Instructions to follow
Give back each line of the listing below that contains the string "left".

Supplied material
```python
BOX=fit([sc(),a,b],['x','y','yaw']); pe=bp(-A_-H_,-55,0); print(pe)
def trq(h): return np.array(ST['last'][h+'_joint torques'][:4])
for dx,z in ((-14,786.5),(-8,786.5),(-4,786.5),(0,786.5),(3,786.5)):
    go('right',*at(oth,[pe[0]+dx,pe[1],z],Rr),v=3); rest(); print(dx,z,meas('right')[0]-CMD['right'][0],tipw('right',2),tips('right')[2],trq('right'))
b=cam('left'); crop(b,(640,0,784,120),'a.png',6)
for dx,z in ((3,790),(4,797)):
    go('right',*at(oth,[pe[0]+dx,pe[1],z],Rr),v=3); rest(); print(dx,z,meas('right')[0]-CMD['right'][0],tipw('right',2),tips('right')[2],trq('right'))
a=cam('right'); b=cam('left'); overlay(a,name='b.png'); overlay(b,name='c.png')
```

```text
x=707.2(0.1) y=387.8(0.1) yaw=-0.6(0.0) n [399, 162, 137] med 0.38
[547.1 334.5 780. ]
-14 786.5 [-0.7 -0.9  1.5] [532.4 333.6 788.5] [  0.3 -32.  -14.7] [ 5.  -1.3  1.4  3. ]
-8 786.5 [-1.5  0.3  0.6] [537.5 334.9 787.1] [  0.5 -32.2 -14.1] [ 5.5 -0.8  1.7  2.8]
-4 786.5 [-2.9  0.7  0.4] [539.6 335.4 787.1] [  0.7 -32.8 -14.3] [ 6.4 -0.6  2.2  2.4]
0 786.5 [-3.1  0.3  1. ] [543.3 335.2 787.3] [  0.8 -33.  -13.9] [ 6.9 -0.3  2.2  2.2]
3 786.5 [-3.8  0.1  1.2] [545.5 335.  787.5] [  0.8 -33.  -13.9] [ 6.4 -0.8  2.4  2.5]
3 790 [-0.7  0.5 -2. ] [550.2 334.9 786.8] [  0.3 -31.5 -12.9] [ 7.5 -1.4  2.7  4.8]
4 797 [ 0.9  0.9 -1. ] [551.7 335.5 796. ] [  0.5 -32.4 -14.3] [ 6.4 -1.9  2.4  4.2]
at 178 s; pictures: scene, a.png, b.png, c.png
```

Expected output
b=cam('left'); crop(b,(640,0,784,120),'a.png',6)
a=cam('right'); b=cam('left'); overlay(a,name='b.png'); overlay(b,name='c.png')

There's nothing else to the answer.